Wednesday, January 30, 2013

Luscious Jackson - Under Your Skin



So not a fan of these type of videos that show the band playing, but I LOVE this song and the album it is on.

Tuesday, January 29, 2013

New Besnard Lakes Album out April 2nd, 2013



In spring of 2010 Mr. Brown sent me The Besnard Lakes Are the Roaring Night and I immediately feel head-over-heels in love with the band. I listened to the album non-stop and made it to LA's historic Troubador to see them live (it was an amazing show and I talk about it here). Now word has come down that the band has a new record slated for release on jagjaguwar. The new album is titled "Until In Excess, Imperceptible UFO" and above is the first official audio the band has released from it.

SoundGarden - By Crooked Steps Video



Directed by Dave Grohl. I wanted sooo much to dislike King Animal based on two facts: the ticket prices when they first reunited and the song they had in The Avengers, which basically sounded like audio slave. However, King Animal pretty much sounds to me like the next logical step after Down on the Upside, which I always thought was quite the high note for the band to go out on.

Monday, January 28, 2013

How to Destroy Angels - The Loop Closes



Although I did enjoy the eponymous EP that came out two years or so ago, this song - found on last years An Omen E.P. - is probably my favorite thing Reznor has done in a 'band' setting since... I don't know when. With An Omen having been released so close (relatively) to their upcoming debut album Welcome Oblivion I'm hoping this is a harbinger of what is to come. By no means do I mean to suggest I don't like the last few NIN records because I do, but this has a certain throw-back feeling to the simpler digital feel of some of the tracks on Pretty Hate Machine, which in sheer terms of song-craft I don't think he ever topped (certainly each NIN album got better in terms of production and imagination, but the song cycle on PHM is, in my opinion, really just perfect.

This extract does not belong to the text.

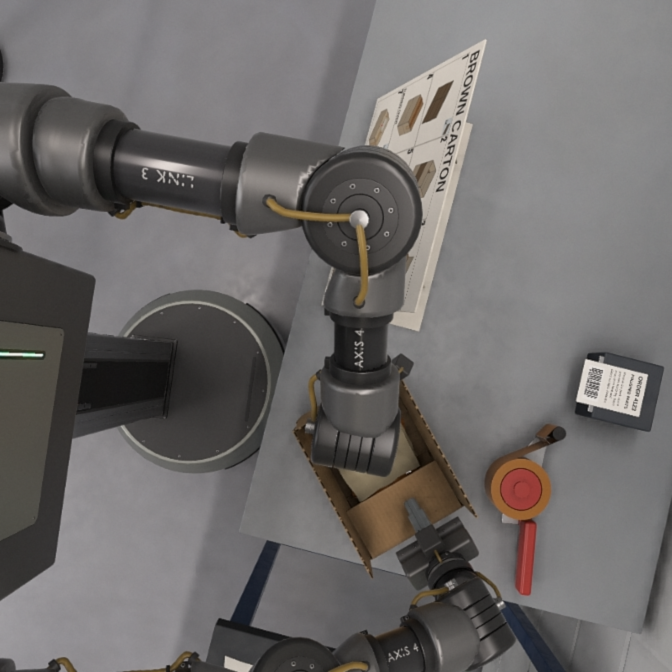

HTDA's debut album, Welcome Oblivion, is out March 5th on Columbia Records. I for one have found it fascinating to watch Reznor's career take the twists and turns it has. He's almost more fascinating as a businessman than a musician.

New Song from The Knife - Full Of Fire



New music from The Knife!!! This makes me VERY happy (in a dark and creepy kind of way). The song is the soundtrack to a short film by Marit Östberg*.Their upcoming new record (their first since 2006's masterpiece Silent Shout) is reportedly a double album that comes out April 8th. It is available for pre-order in a variety of formats from their website here.

Here's the trailer for the album:




Sunday, January 27, 2013

The Sonic Mastery of Zen Guerrilla



I don't remember most of the specific details for the show where I saw Zen Guerrilla the first time. They were probably playing with Cash Money (later Cash Audio) and maybe the Quadrajets as well. Probably at the Empty Bottle in Chicago. Somewhere around the hazy aethers of 1998. Whatever night it was Zen Guerrilla made an immediate impression on my friends and I. It was common at that time for us to stop by the merch booth on the way out and plunk down money for a disc or 7" (still do when I go to shows, but unfortunately it's not as common these days). One of us must have done so (my money's on Mr. Brown) because soon after Positronic Raygun was in very heavy rotation amidst our little group. It is a fantastic record and while it didn't completely capture the sonic explosion of the group's live performance, engineers Scott Herzog and Matt Kelley helped the band come pretty close. It's blues-flavored RocknRoll Hendrix style - dipped in the sheer cosmic slop of cranked-up reverb and distant radio signals. Even the outro, an almost three-minute loop of a single bar of music dubbed "Frequency Out" has such a strange, otherworldly sound that I have been known to put it on repeat and listen to it for hours on end, often because I don't want the tone the band sets to end.

I was able to see the group one other time, sometime in 2000 I think at the Bottle opening for Nebula. Once again they were magnificent. Hadn't lost a step. And at both gigs their show-stopping set closer, a balls-out cover of Iron Maiden's The Trooper, was really just a smash in the teeth (almost literally for one of us, as the second time the singer Marcus dove off the stage at directly at my friend Hawk who had but a single instant to move before being crushed by the much-larger man. I felt bad that Marcus had ended up landing pretty much face-first on the beer-soaked floor, but I was glad I didn't have to drive my friend to the Hospital).

Dramarama - Anything, Anything



It's weird, I never heard this song before I moved to LA. Here they play it on pretty much every rock station, still, despite it being considerably old. Even KROQ plays it, and their rotation is about fifteen songs wide and really only dips into the 90's for (of course) Nirvana and (inexplicably) that Harvey Danger song Flagpole sitta (which I actually dig).